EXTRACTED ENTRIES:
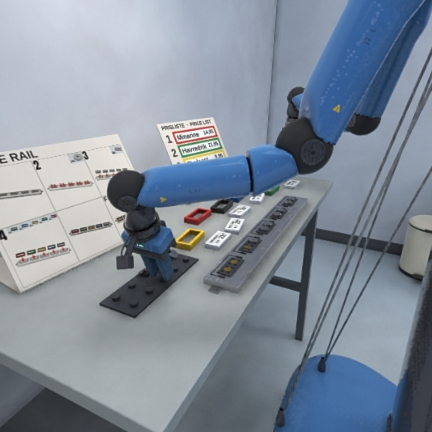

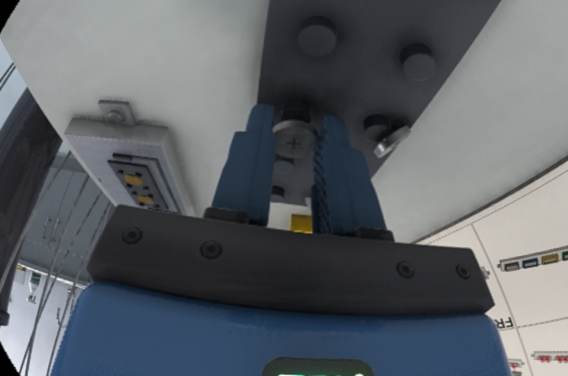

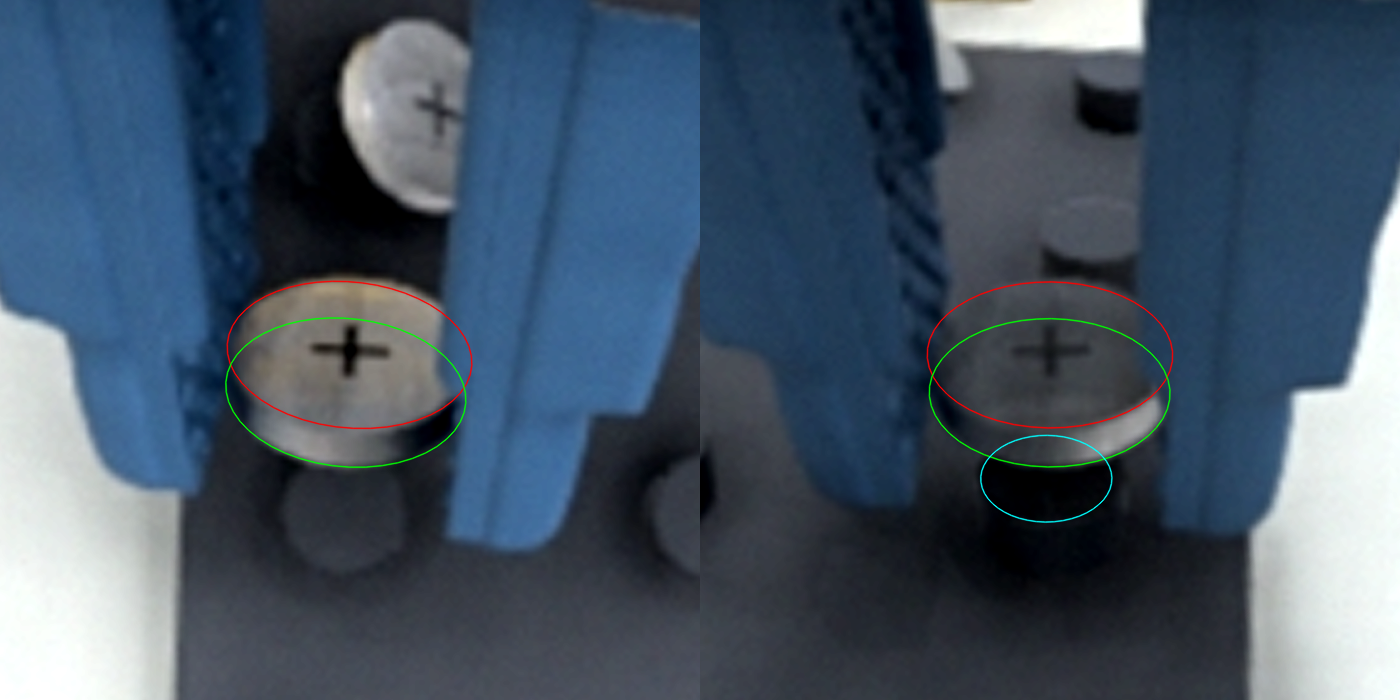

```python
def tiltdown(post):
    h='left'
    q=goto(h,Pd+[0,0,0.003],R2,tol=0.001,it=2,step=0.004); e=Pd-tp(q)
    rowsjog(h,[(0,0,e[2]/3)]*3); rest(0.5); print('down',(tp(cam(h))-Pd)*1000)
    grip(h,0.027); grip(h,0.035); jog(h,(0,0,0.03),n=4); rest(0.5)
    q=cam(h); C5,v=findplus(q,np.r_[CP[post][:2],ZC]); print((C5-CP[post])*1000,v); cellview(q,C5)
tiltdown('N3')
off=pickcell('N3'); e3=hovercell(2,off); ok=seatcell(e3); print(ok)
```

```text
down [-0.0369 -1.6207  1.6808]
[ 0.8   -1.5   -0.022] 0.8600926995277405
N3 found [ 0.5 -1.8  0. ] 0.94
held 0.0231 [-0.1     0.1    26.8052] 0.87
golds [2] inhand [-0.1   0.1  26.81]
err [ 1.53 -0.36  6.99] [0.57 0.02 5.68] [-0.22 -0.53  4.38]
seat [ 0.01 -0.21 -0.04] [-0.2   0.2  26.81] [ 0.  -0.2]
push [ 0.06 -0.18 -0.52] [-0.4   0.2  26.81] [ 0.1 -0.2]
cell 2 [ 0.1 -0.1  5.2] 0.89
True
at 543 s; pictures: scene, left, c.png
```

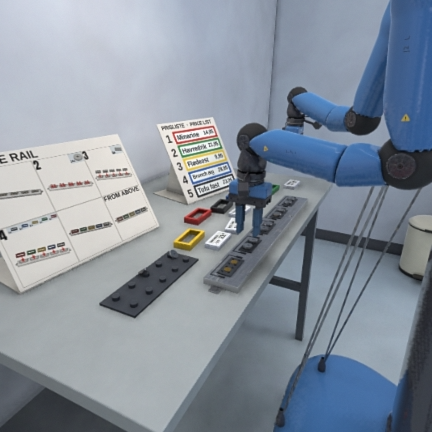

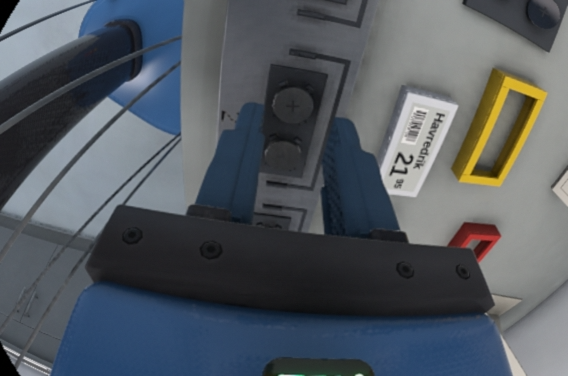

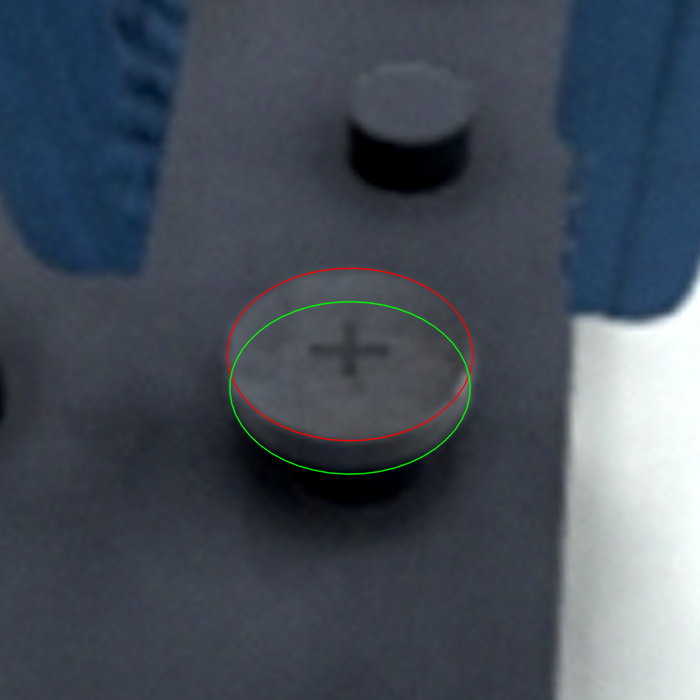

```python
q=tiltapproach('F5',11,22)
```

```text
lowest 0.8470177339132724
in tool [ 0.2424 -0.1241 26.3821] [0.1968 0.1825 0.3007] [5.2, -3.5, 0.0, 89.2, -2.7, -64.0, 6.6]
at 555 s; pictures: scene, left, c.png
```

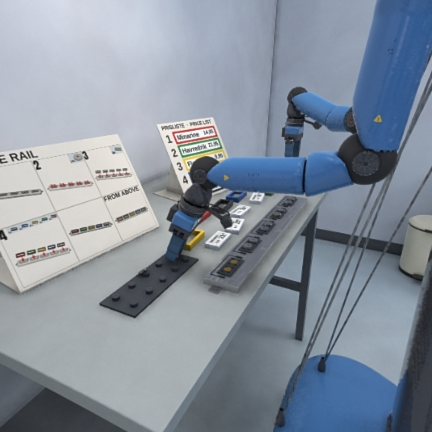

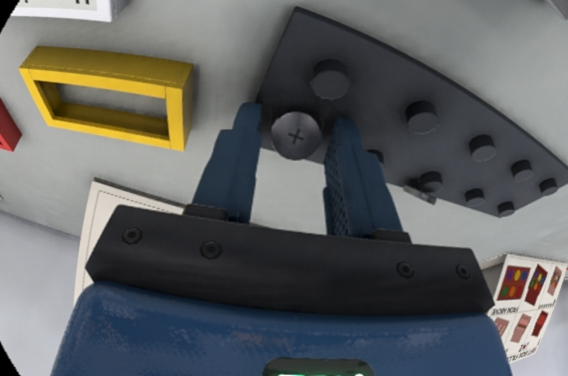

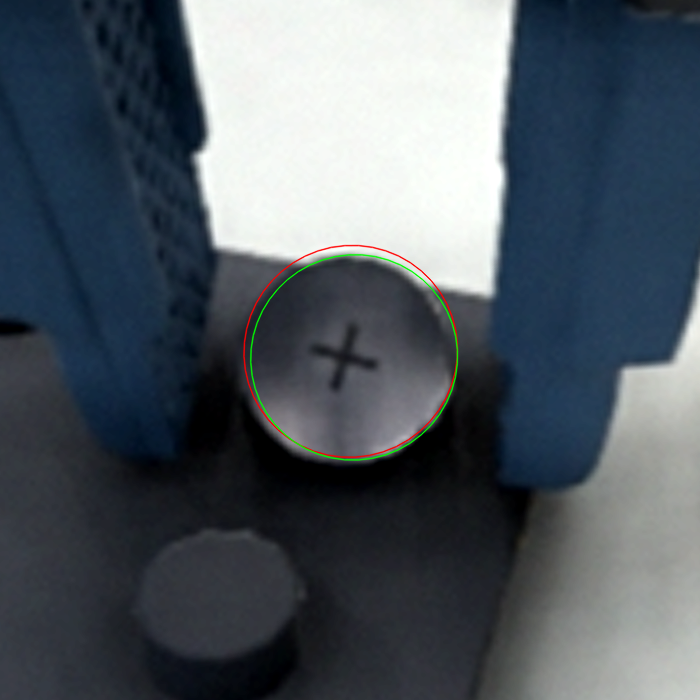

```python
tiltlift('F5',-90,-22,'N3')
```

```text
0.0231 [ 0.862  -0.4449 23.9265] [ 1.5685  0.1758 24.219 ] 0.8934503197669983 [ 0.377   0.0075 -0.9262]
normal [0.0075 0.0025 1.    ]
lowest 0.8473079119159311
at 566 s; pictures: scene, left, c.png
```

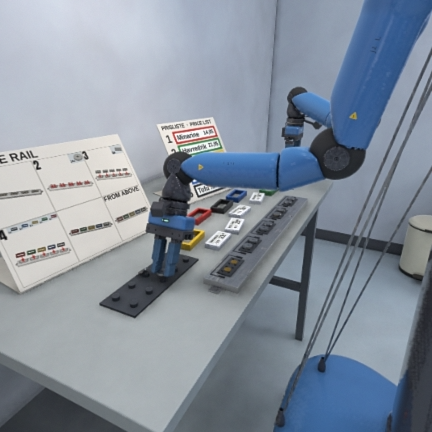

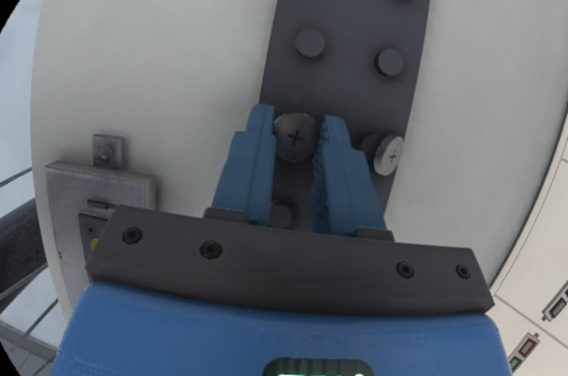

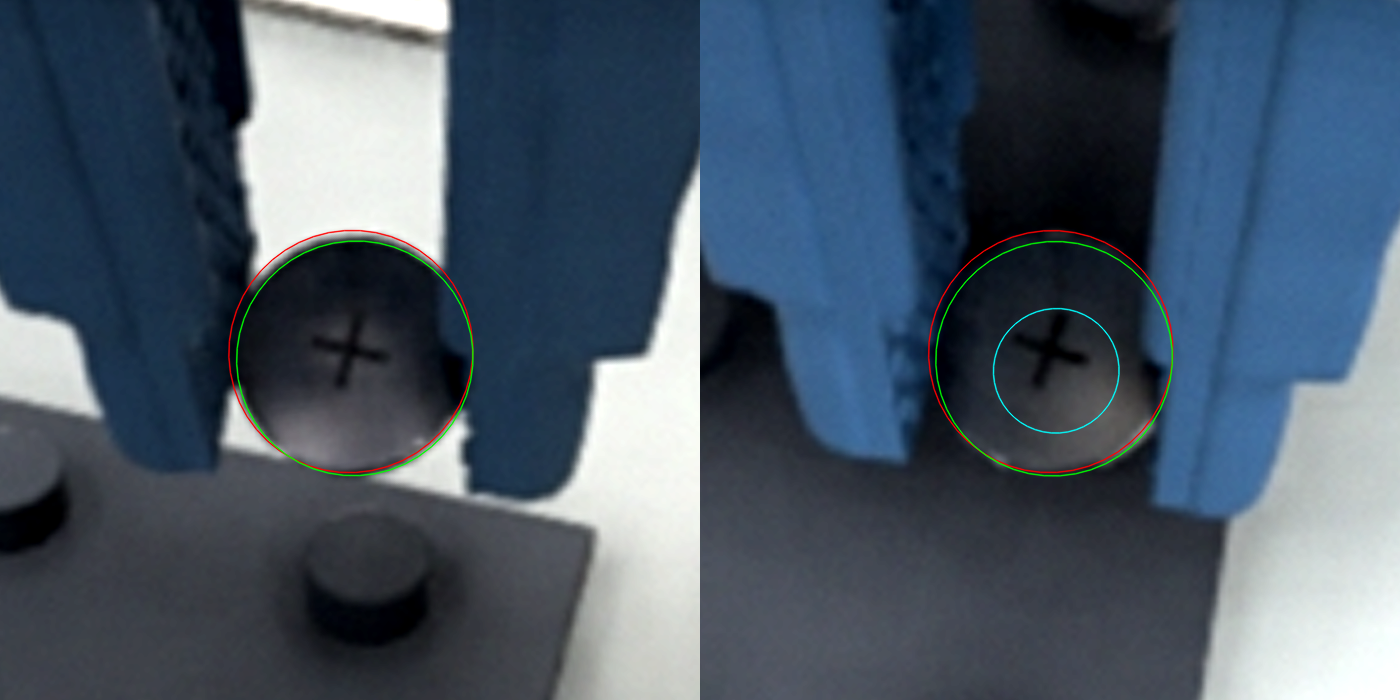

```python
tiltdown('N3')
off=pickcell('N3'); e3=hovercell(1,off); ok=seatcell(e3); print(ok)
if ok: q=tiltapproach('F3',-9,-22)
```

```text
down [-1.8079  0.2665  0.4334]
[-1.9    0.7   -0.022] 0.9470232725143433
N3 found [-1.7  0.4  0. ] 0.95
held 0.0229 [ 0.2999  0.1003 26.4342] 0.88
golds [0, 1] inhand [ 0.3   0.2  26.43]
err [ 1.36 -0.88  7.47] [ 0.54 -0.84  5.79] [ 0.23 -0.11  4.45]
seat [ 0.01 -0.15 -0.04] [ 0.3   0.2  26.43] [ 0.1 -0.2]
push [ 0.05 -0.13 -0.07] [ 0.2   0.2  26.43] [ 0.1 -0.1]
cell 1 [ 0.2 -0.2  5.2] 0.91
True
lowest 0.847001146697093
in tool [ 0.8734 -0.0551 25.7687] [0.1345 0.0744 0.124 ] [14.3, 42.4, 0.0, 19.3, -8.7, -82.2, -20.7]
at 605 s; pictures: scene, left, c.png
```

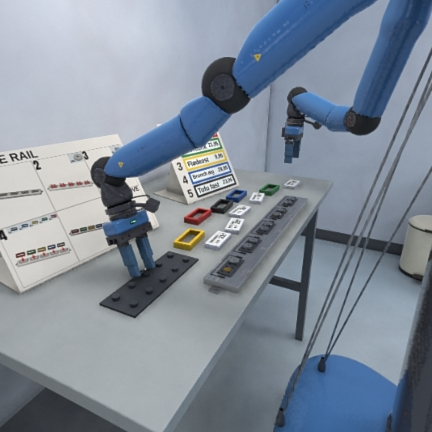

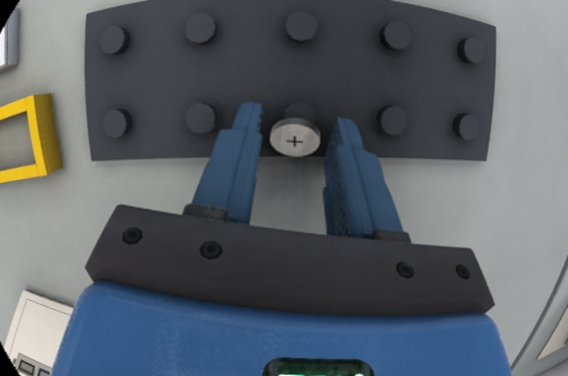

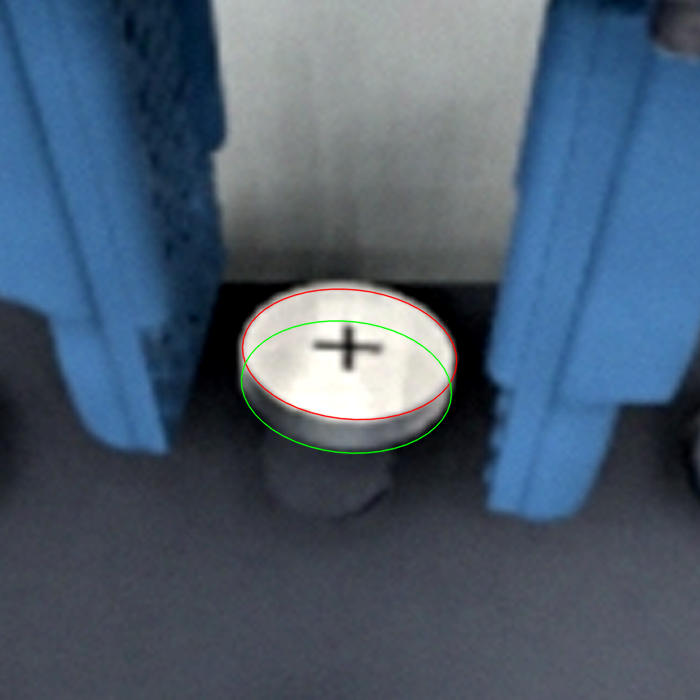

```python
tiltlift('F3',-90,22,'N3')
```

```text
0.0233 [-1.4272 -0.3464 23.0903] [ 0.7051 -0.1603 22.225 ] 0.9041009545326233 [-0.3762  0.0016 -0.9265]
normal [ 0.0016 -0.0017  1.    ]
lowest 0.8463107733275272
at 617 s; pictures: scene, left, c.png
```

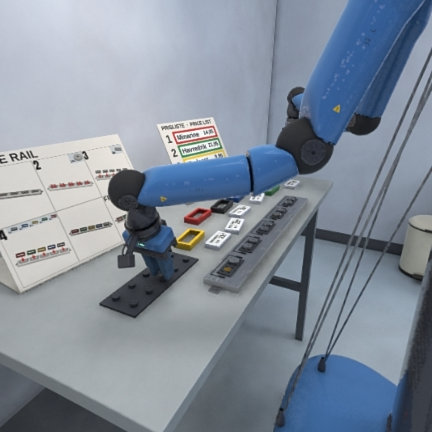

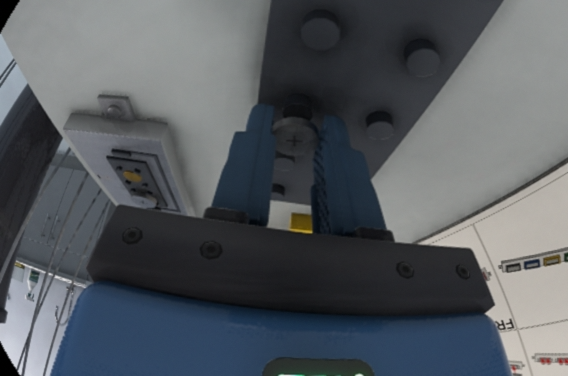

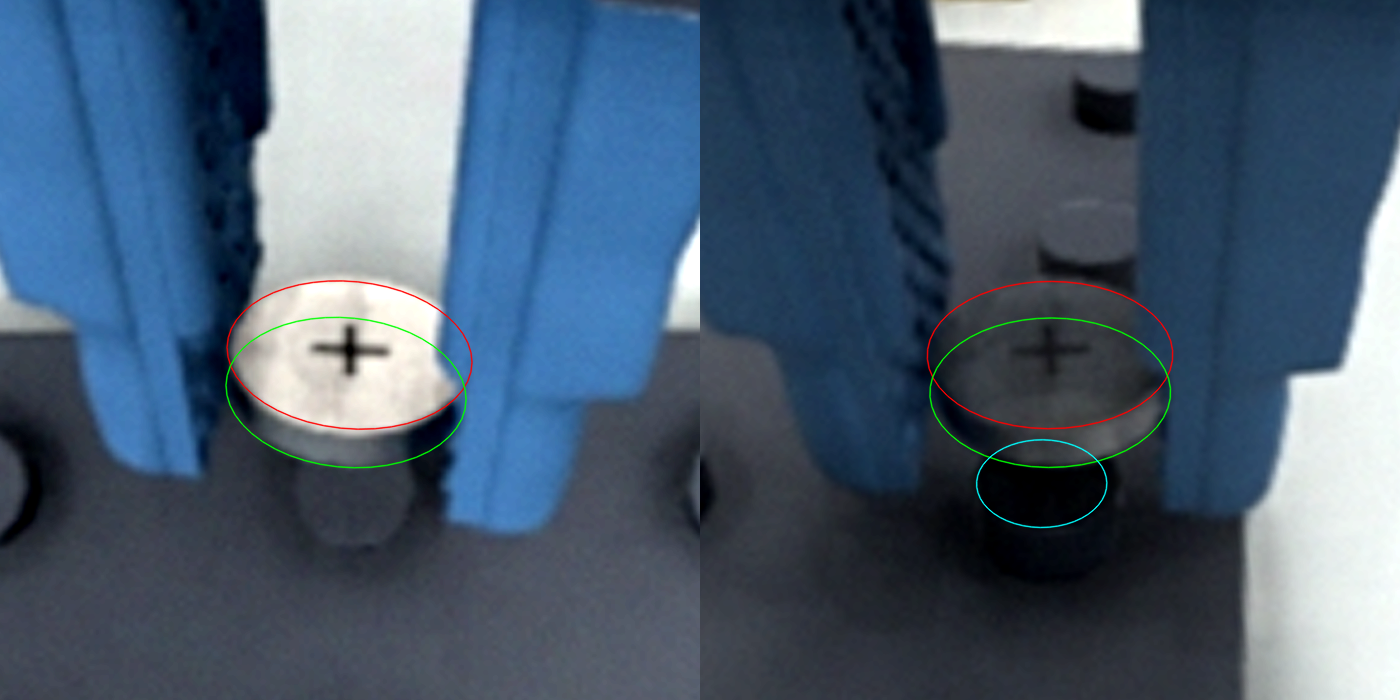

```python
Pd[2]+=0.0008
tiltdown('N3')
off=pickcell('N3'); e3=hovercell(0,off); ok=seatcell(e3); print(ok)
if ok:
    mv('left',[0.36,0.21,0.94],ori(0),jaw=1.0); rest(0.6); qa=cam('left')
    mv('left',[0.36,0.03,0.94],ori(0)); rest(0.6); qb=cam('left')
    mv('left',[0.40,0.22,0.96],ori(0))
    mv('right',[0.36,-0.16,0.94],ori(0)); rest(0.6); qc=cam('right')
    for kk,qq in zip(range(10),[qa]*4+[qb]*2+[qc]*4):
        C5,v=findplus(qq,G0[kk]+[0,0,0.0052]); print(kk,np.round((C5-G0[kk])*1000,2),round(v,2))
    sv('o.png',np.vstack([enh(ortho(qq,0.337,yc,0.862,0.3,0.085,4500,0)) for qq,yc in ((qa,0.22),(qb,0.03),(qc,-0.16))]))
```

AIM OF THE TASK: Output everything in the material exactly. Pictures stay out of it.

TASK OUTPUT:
```python
def tiltdown(post):
    h='left'
    q=goto(h,Pd+[0,0,0.003],R2,tol=0.001,it=2,step=0.004); e=Pd-tp(q)
    rowsjog(h,[(0,0,e[2]/3)]*3); rest(0.5); print('down',(tp(cam(h))-Pd)*1000)
    grip(h,0.027); grip(h,0.035); jog(h,(0,0,0.03),n=4); rest(0.5)
    q=cam(h); C5,v=findplus(q,np.r_[CP[post][:2],ZC]); print((C5-CP[post])*1000,v); cellview(q,C5)
tiltdown('N3')
off=pickcell('N3'); e3=hovercell(2,off); ok=seatcell(e3); print(ok)
```

```text
down [-0.0369 -1.6207  1.6808]
[ 0.8   -1.5   -0.022] 0.8600926995277405
N3 found [ 0.5 -1.8  0. ] 0.94
held 0.0231 [-0.1     0.1    26.8052] 0.87
golds [2] inhand [-0.1   0.1  26.81]
err [ 1.53 -0.36  6.99] [0.57 0.02 5.68] [-0.22 -0.53  4.38]
seat [ 0.01 -0.21 -0.04] [-0.2   0.2  26.81] [ 0.  -0.2]
push [ 0.06 -0.18 -0.52] [-0.4   0.2  26.81] [ 0.1 -0.2]
cell 2 [ 0.1 -0.1  5.2] 0.89
True
at 543 s; pictures: scene, left, c.png
```




```python
q=tiltapproach('F5',11,22)
```

```text
lowest 0.8470177339132724
in tool [ 0.2424 -0.1241 26.3821] [0.1968 0.1825 0.3007] [5.2, -3.5, 0.0, 89.2, -2.7, -64.0, 6.6]
at 555 s; pictures: scene, left, c.png
```




```python
tiltlift('F5',-90,-22,'N3')
```

```text
0.0231 [ 0.862  -0.4449 23.9265] [ 1.5685  0.1758 24.219 ] 0.8934503197669983 [ 0.377   0.0075 -0.9262]
normal [0.0075 0.0025 1.    ]
lowest 0.8473079119159311
at 566 s; pictures: scene, left, c.png
```




```python
tiltdown('N3')
off=pickcell('N3'); e3=hovercell(1,off); ok=seatcell(e3); print(ok)
if ok: q=tiltapproach('F3',-9,-22)
```

```text
down [-1.8079  0.2665  0.4334]
[-1.9    0.7   -0.022] 0.9470232725143433
N3 found [-1.7  0.4  0. ] 0.95
held 0.0229 [ 0.2999  0.1003 26.4342] 0.88
golds [0, 1] inhand [ 0.3   0.2  26.43]
err [ 1.36 -0.88  7.47] [ 0.54 -0.84  5.79] [ 0.23 -0.11  4.45]
seat [ 0.01 -0.15 -0.04] [ 0.3   0.2  26.43] [ 0.1 -0.2]
push [ 0.05 -0.13 -0.07] [ 0.2   0.2  26.43] [ 0.1 -0.1]
cell 1 [ 0.2 -0.2  5.2] 0.91
True
lowest 0.847001146697093
in tool [ 0.8734 -0.0551 25.7687] [0.1345 0.0744 0.124 ] [14.3, 42.4, 0.0, 19.3, -8.7, -82.2, -20.7]
at 605 s; pictures: scene, left, c.png
```




```python
tiltlift('F3',-90,22,'N3')
```

```text
0.0233 [-1.4272 -0.3464 23.0903] [ 0.7051 -0.1603 22.225 ] 0.9041009545326233 [-0.3762  0.0016 -0.9265]
normal [ 0.0016 -0.0017  1.    ]
lowest 0.8463107733275272
at 617 s; pictures: scene, left, c.png
```




```python
Pd[2]+=0.0008
tiltdown('N3')
off=pickcell('N3'); e3=hovercell(0,off); ok=seatcell(e3); print(ok)
if ok:
    mv('left',[0.36,0.21,0.94],ori(0),jaw=1.0); rest(0.6); qa=cam('left')
    mv('left',[0.36,0.03,0.94],ori(0)); rest(0.6); qb=cam('left')
    mv('left',[0.40,0.22,0.96],ori(0))
    mv('right',[0.36,-0.16,0.94],ori(0)); rest(0.6); qc=cam('right')
    for kk,qq in zip(range(10),[qa]*4+[qb]*2+[qc]*4):
        C5,v=findplus(qq,G0[kk]+[0,0,0.0052]); print(kk,np.round((C5-G0[kk])*1000,2),round(v,2))
    sv('o.png',np.vstack([enh(ortho(qq,0.337,yc,0.862,0.3,0.085,4500,0)) for qq,yc in ((qa,0.22),(qb,0.03),(qc,-0.16))]))
```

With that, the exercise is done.